A aplicação da lei de cotas raciais em concursos públicos (Lei
12.990), que reserva 20% das vagas a candidatos que se autodefinem
pretos ou pardos, foi declarada inconstitucional pelo Tribunal Regional
do Trabalho (TRT) da Paraíba, no julgamento de um caso de nomeação postergada pelo Banco do Brasil. De
acordo com a sentença do juiz Adriano Mesquita Dantas, a legislação
viola três artigos da Constituição Federal (3º, IV; 5º, caput; e 37,
caput e II), além de contrariar os princípios da razoabilidade e
proporcionalidade. Segundo o advogado da causa, essa é a primeira vez que um juiz declara a inconstitucionalidade da legislação, em vigor desde 2014.
De acordo com a sentença, proferida nesta segunda-feira (18/1), a
cota no serviço público envolve valores e aspectos que não foram
debatidos pelo Supremo Tribunal Federal (STF), quando tratou da
constitucionalidade da reserva de vagas nas universidades públicas.
Segundo Dantas, naquele caso estava em jogo o direito humano e
fundamental à educação, o que não existe com relação ao emprego público.
“Não fosse assim, teria o Estado a obrigação [ou pelo menos o
compromisso] de disponibilizar cargos e empregos públicos para todos os
cidadãos, o que não é verdade, tanto que presenciamos nos últimos anos
um verdadeiro enxugamento [e racionalização] da máquina pública.
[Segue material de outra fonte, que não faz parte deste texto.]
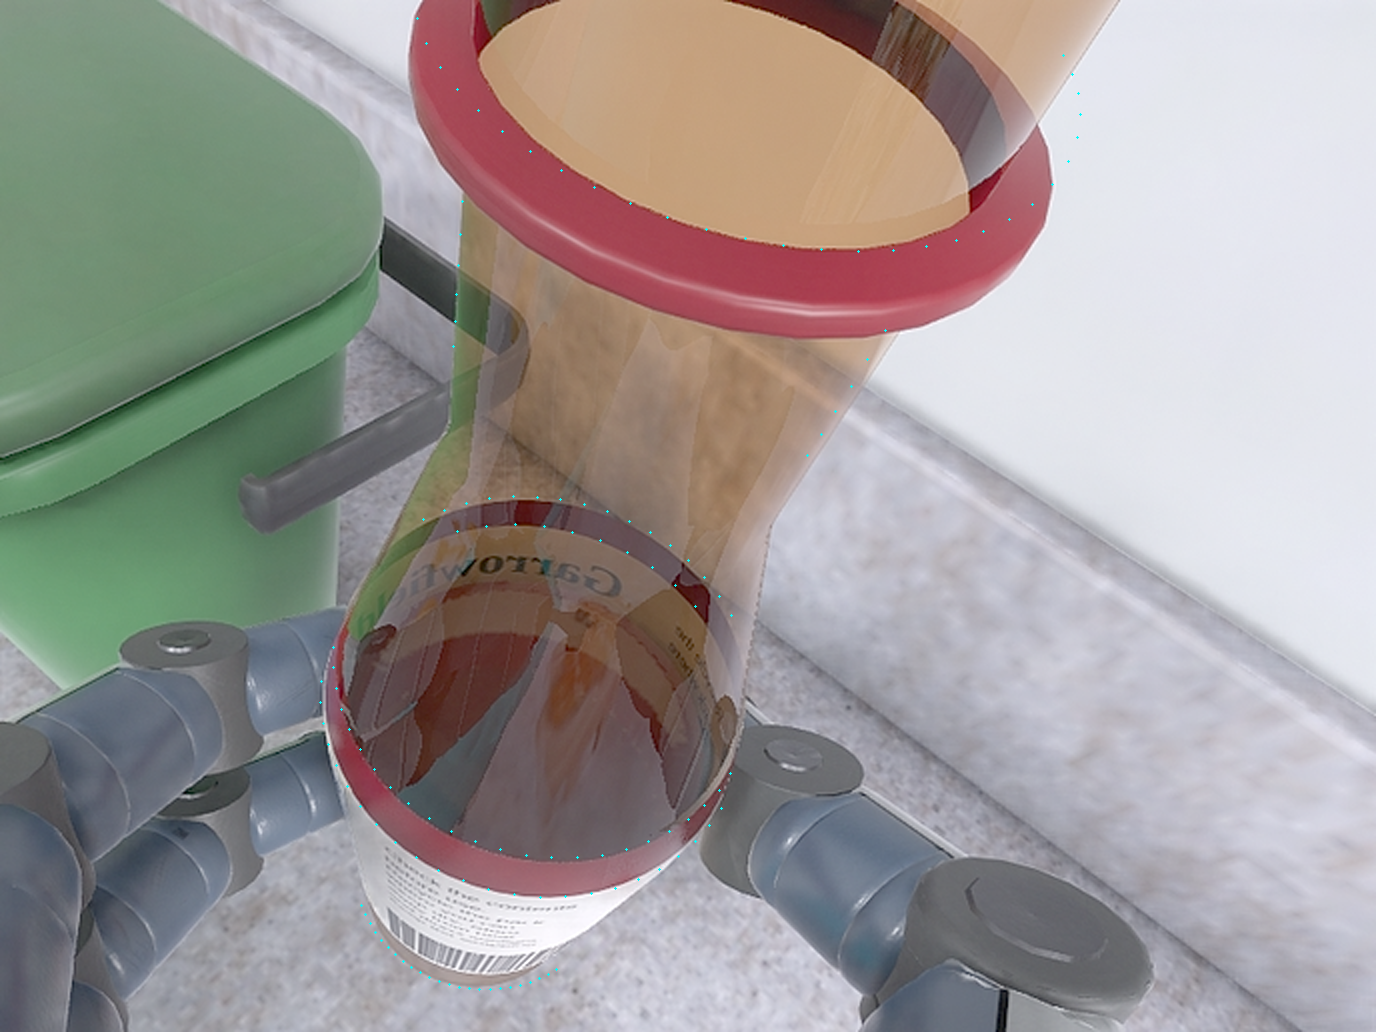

Na
verdade, o provimento de cargos e empregos públicos mediante concurso
não representa política pública para promoção da igualdade, inclusão
social ou mesmo distribuição de renda. Além disso, a reserva de cotas
para suprir eventual dificuldade dos negros na aprovação em concurso
público é medida inadequada, já que a origem do problema é a educação”, analisou o magistrado
da 8ª Vara do Trabalho do Paraíba, que ainda acredita que, com as cotas
nas universidades e também no serviço público, os negros são duplamente
beneficiados.
Dantas também defendeu o mérito do concurso e acredita que a
instituição de cotas impõe um tratamento discriminatório, violando a
regra da isonomia, sem falar que não suprirá o deficit de formação
imputado aos negros. “É fundamental o recrutamento dos mais
capacitados, independentemente de origem, raça, sexo, cor, idade,
religião, orientação sexual ou política, entre outras características
pessoais”, afirma.
O magistrado ainda prevê que a lei de cotas permite situações
“esdrúxulas e irrazoáveis”, em razão da ausência de critérios objetivos
para a identificação dos negros, assim como de critérios relacionados à
ordem de classificação e, ainda, sem qualquer corte social. “Ora,
o Brasil é um país multirracial, de forma que a maioria da sociedade
brasileira poderia se beneficiar da reserva de cotas a partir da mera
autodeclaração”.
A decisão foi tomada em julgamento referente ao concurso do Banco do Brasil
(edital 2/2014). Um candidato que passou na 15ª posição (para a
Microrregião 29 da Macrorregião 9) se sentiu prejudicado após ter sua
nomeação preterida pela convocação de outros 14 classificados, sendo 11
de ampla concorrência e três cotistas que, segundo o juiz, teriam se
valido de critério inconstitucional para tomar posse e passar na frente
do candidato (eles foram aprovados nas posições 25º, 26º e 27º).
Ainda segundo o processo, durante o prazo de validade do concurso,
houve nova seleção, o que gera automaticamente direito à nomeação. Por essa razão, o juiz determinou a contratação do reclamante, sob pena de multa diária de R$ 5.000. O BB não se posicionou até o fechamento da reportagem.
Decisão histórica
De acordo com o advogado do caso e membro da Comissão de Fiscalização
de Concursos Públicos da OAB-DF, Max Kolbe, esse é o primeiro caso onde
um juiz declara a lei de cotas raciais em seleções públicas
inconstitucional. “Trata-se de uma decisão histórica. Apesar
de o efeito valer apenas para o caso em questão, o tema serve como
reflexão para o país inteiro e o julgamento certamente deve chegar até o
Supremo Tribunal Federal”, analisa. “O concurso em
questão diferencia os candidatos de acordo com sua cor, como se tal
diferença demonstrasse desproporção de capacidade em realização de uma
prova escrita, o que certamente não ocorre. Isso porque, ao se basear na
Lei nº 12.990/2014, que é inconstitucional, reserva 20% das vagas a
candidatos pretos e pardos, os quais, pela definição do IBGE
correspondem a quase 100% dos brasileiros, uma vez que a definição de
pardos é bastante ampla (miscigenados)”, completou o advogado.